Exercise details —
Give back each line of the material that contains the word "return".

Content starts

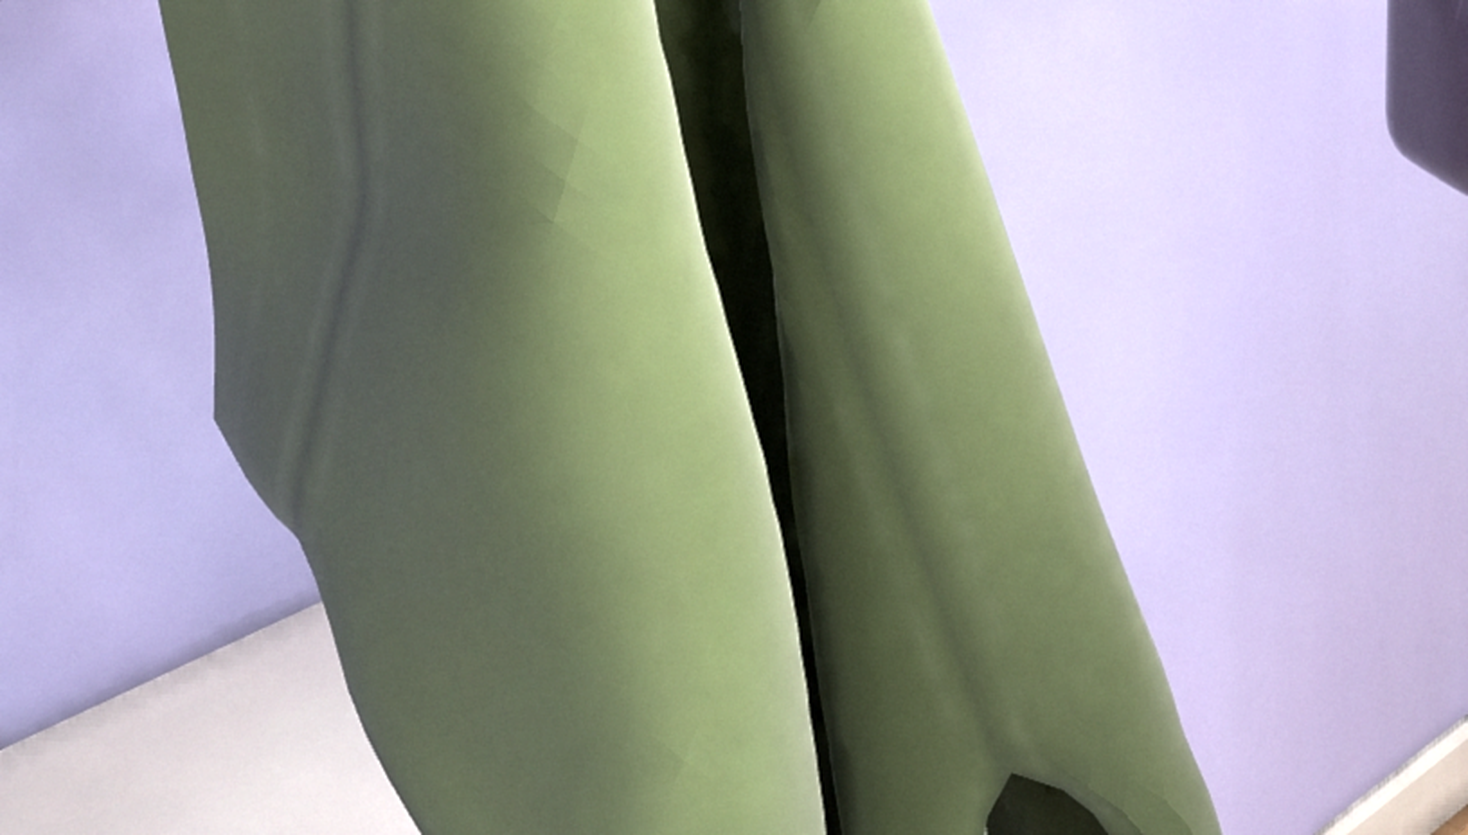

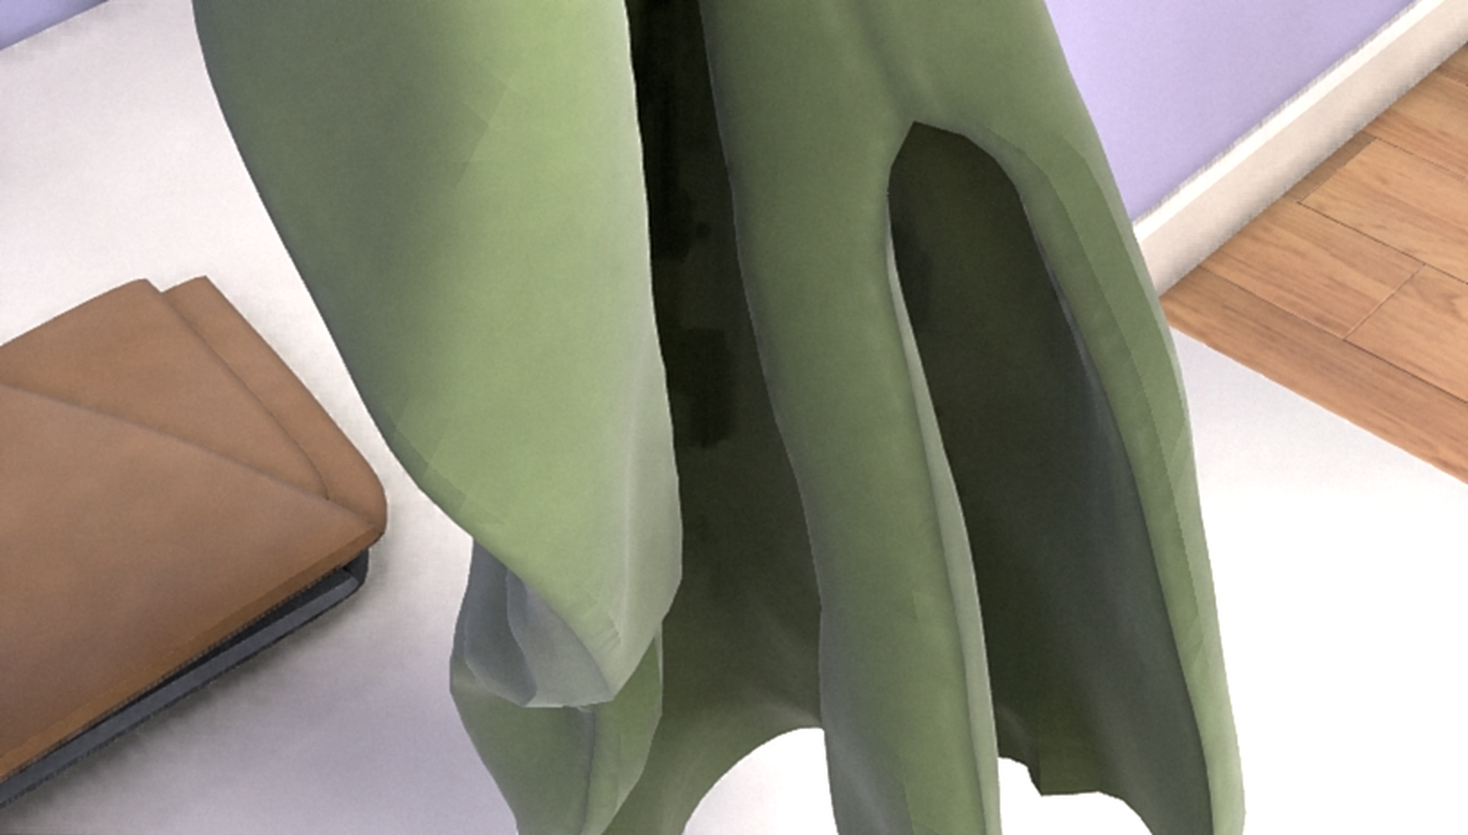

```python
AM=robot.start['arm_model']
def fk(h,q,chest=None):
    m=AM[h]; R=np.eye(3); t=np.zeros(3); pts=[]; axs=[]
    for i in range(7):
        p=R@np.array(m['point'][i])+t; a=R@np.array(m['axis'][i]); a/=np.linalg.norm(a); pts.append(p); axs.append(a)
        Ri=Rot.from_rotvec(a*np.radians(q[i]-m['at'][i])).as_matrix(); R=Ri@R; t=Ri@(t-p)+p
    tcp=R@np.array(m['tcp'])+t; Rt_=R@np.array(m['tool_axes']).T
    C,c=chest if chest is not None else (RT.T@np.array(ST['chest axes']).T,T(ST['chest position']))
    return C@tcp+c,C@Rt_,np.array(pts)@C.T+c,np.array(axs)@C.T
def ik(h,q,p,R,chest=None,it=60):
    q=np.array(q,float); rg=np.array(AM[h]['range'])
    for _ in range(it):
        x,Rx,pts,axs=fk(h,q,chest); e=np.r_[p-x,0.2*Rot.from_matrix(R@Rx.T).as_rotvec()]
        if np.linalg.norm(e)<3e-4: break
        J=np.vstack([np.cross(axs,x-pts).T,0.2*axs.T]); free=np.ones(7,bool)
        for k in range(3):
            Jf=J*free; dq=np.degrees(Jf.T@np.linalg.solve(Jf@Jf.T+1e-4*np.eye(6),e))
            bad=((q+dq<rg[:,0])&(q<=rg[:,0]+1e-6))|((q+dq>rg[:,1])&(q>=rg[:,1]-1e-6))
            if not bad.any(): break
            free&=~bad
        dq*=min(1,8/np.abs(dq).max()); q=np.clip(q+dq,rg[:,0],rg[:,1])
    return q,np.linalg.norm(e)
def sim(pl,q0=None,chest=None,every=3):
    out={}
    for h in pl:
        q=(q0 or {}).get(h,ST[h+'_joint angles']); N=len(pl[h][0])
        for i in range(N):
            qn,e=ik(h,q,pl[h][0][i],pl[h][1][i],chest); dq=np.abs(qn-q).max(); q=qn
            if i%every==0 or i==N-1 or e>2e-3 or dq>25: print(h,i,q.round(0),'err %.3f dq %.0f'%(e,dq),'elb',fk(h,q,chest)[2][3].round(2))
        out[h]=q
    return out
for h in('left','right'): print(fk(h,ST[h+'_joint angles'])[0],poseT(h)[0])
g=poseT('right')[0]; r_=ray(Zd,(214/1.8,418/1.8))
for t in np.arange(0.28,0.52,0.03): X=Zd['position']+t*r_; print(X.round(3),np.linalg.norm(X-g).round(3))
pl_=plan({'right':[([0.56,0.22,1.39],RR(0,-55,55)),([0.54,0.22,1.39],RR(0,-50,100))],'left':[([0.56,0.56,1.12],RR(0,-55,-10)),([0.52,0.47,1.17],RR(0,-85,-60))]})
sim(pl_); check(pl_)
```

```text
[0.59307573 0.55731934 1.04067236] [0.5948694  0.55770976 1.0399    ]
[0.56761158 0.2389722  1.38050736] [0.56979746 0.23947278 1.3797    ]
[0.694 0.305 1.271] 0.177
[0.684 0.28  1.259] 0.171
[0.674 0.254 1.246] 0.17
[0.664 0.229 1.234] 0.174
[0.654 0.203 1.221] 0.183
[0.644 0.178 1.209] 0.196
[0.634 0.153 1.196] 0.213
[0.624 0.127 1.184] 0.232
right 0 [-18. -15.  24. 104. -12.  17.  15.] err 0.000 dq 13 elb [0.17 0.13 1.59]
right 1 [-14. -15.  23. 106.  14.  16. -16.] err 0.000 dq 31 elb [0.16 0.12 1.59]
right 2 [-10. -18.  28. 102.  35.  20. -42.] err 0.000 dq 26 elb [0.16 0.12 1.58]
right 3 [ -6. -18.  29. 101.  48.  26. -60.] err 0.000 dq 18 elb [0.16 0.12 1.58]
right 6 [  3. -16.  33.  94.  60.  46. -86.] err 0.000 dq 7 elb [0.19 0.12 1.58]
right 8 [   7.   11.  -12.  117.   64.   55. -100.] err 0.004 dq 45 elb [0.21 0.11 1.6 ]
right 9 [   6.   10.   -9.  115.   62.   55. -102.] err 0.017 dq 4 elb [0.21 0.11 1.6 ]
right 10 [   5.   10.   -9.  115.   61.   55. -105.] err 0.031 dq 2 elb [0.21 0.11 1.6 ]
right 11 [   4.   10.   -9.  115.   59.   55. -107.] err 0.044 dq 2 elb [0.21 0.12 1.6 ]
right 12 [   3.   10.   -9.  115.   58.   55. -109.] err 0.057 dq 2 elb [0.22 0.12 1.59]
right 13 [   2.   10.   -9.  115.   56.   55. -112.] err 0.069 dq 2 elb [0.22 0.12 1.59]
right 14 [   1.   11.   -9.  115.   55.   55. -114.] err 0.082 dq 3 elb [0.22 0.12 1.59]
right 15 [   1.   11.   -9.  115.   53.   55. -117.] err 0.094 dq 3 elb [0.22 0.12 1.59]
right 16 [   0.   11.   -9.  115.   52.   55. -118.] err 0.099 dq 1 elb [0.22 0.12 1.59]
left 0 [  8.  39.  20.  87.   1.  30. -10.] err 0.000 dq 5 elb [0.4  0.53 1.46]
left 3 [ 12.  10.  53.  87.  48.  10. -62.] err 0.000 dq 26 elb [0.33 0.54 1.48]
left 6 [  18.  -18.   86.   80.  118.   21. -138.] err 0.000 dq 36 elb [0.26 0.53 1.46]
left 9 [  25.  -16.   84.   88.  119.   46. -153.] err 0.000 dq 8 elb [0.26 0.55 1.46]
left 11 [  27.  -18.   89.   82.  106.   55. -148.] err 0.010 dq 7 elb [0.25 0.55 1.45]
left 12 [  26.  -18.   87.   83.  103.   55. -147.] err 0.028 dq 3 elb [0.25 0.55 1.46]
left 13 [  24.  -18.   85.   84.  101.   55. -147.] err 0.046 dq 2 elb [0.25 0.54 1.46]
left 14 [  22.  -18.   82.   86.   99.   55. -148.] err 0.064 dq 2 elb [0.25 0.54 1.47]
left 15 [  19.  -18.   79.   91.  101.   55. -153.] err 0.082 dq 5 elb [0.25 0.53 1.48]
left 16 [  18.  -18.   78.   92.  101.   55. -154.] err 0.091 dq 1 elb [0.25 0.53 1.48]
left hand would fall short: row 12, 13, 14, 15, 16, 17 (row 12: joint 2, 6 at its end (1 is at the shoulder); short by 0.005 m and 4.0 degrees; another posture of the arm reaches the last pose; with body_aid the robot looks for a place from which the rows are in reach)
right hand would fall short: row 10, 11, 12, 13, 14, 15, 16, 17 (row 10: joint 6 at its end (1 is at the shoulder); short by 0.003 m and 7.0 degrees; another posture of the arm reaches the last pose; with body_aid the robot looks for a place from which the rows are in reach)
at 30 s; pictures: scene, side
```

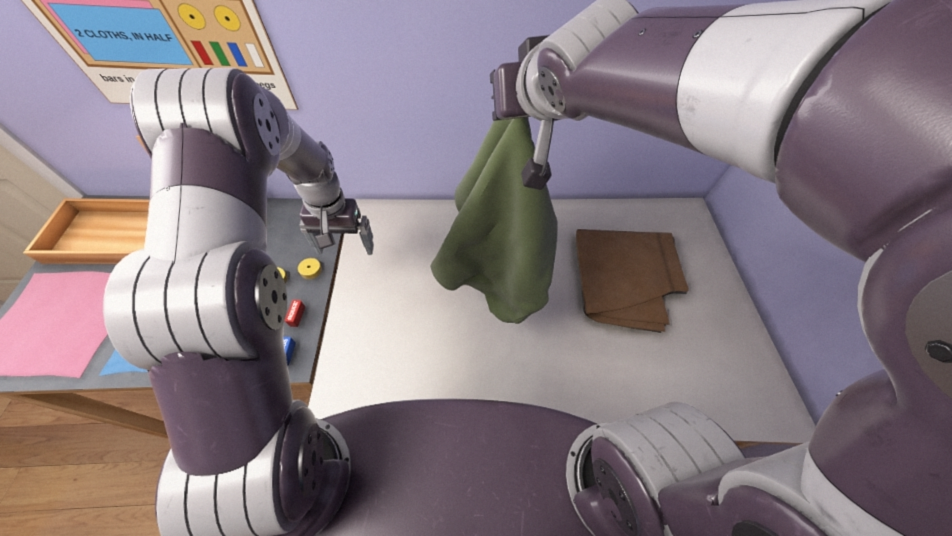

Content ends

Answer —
    return C@tcp+c,C@Rt_,np.array(pts)@C.T+c,np.array(axs)@C.T
    return q,np.linalg.norm(e)
    return out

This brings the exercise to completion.